The exterior architecture of the Thomas T. Gaff House is an example of a 17th-century Châteauesque manor, but only two rooms in the house follow French style. Gaff instructed the designers to include novel conveniences such as a hot-air system to dry clothes, a trapdoor to his icehouse so that deliveries could be made directly from the street, and cork insulation for his wine cellar. The interior features a mixture of 17th- and 18th-century designs. The main hall and dining room are lined with wooden paneling, Elizabethan wainscoting, and a sideboard that was originally used in an Italian monastery. The reception hall, which at one time doubled as a living room, contains a wooden stair rail with baroque scrollwork and walls that are covered with Louis XIII style oak paneling. The drawing room resembles 18th-century interior design with lighter wood used for paneling and basic geometric lines.
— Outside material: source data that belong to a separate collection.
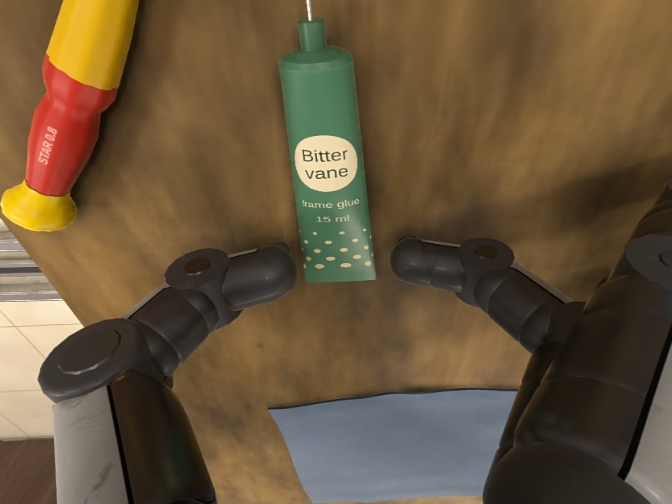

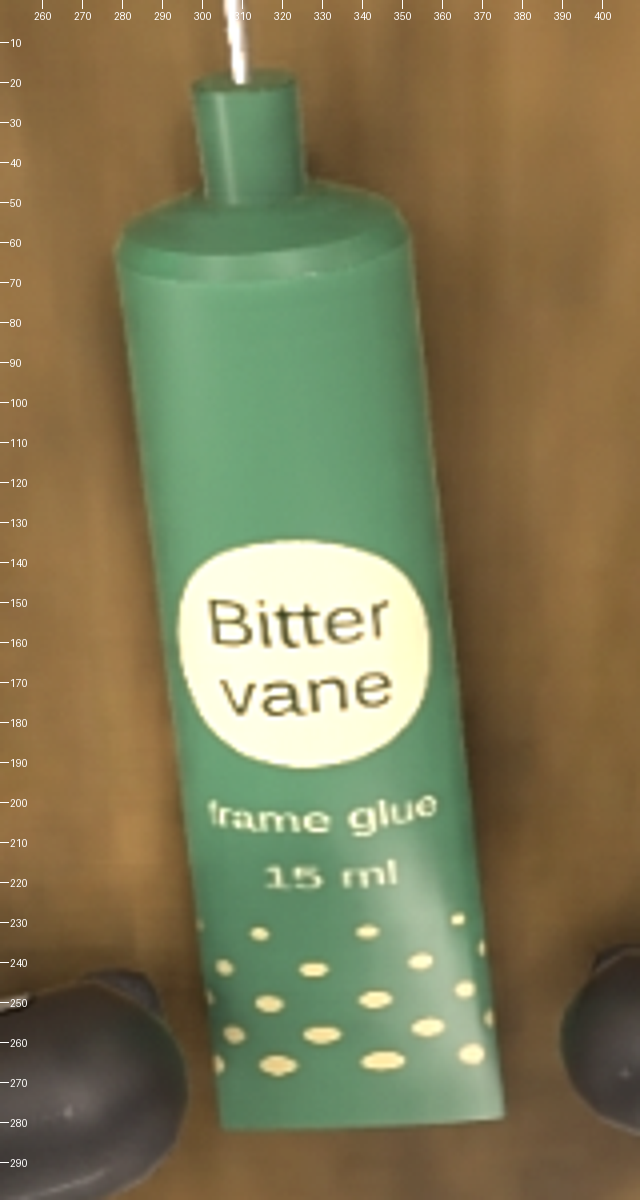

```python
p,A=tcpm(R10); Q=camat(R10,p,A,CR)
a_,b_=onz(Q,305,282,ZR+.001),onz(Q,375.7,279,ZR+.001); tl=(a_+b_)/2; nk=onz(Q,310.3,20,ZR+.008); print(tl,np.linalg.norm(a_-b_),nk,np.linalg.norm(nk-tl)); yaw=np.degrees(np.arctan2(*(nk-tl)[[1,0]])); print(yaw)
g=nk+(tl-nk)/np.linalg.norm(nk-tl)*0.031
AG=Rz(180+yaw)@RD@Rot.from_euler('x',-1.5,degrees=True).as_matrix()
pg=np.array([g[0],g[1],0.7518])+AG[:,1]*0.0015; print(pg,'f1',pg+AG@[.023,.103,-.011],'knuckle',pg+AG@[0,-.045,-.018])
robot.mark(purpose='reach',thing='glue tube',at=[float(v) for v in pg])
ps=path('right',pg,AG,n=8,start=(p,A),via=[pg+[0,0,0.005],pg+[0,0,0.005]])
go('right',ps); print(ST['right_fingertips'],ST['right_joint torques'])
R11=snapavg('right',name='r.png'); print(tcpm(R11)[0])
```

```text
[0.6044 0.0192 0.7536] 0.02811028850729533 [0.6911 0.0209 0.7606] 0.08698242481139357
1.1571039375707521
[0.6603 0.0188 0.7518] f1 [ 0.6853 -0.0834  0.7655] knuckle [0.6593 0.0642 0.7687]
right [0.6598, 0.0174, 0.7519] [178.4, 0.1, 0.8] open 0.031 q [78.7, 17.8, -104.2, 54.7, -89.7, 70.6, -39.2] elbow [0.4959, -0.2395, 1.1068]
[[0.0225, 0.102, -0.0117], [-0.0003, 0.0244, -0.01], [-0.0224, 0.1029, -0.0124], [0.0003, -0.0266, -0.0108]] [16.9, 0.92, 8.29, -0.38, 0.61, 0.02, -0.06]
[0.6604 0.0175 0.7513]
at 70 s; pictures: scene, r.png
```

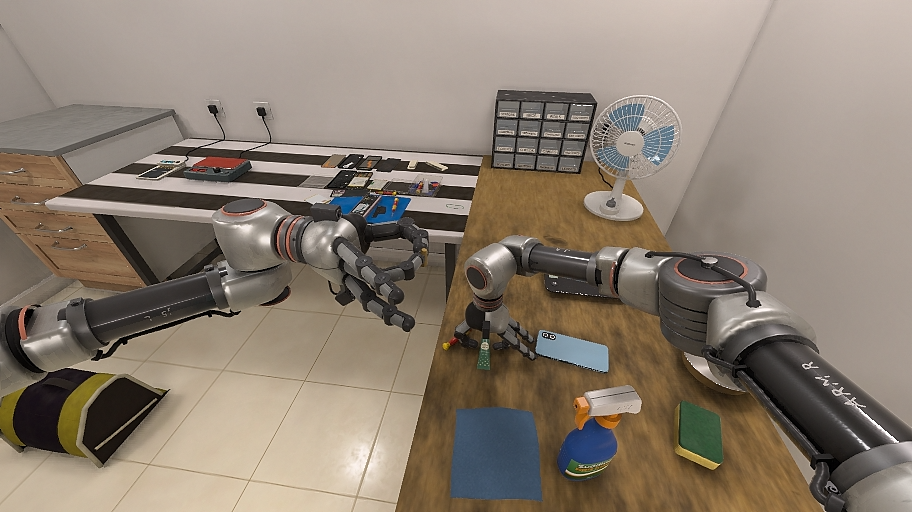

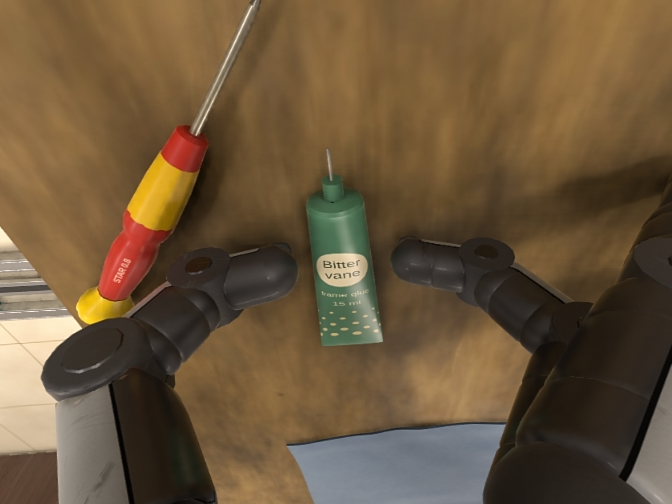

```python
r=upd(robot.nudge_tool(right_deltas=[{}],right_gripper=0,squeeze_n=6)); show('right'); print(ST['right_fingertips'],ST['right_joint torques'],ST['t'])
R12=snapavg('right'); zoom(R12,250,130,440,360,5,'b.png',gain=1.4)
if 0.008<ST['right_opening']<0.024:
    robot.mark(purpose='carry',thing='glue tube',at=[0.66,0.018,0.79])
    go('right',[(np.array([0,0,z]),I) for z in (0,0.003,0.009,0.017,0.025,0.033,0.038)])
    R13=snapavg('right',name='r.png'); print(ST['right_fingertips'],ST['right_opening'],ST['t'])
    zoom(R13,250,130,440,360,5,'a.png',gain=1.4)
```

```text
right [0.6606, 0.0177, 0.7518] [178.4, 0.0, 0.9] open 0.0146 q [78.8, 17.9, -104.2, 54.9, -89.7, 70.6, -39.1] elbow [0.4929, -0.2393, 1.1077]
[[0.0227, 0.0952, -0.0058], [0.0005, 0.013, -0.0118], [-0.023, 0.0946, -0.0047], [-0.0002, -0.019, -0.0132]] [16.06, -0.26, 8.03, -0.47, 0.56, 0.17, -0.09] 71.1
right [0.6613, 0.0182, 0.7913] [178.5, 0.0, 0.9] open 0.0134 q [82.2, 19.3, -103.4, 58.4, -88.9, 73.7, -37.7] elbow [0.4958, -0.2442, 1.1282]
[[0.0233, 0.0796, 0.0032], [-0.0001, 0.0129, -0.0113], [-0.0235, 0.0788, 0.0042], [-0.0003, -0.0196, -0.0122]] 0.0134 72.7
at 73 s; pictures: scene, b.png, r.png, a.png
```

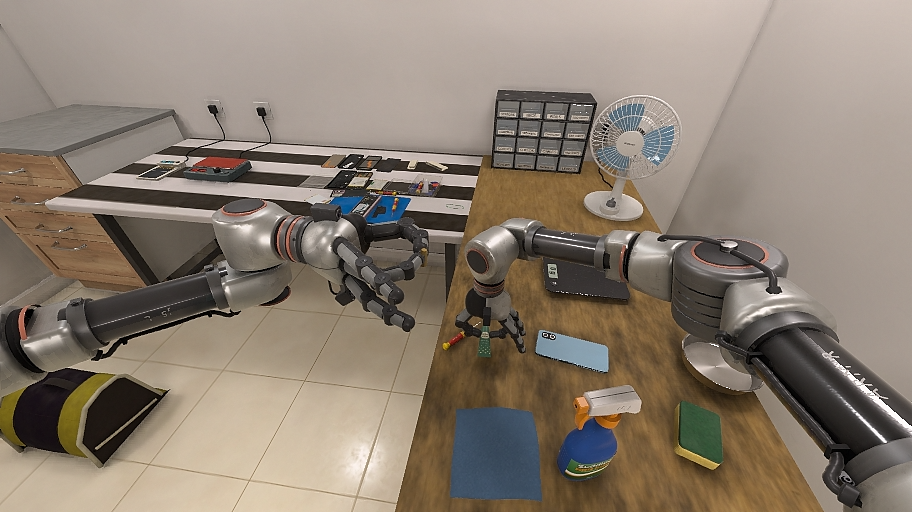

In the sitting room, a hidden, movable wooden wall reveals the two-story Edwardian ballroom, which features a multivaulted wooden ceiling and ornamental plasterwork. The wood that covers the ceiling was discovered during a repair operation. A dome with a stained-glass cupola is located above the center of the ballroom. This room is used for charity balls, formal dinners, and as a gallery and concert hall.

There were originally 220 drawings of the house's design by de Sibour, but only 20 survived.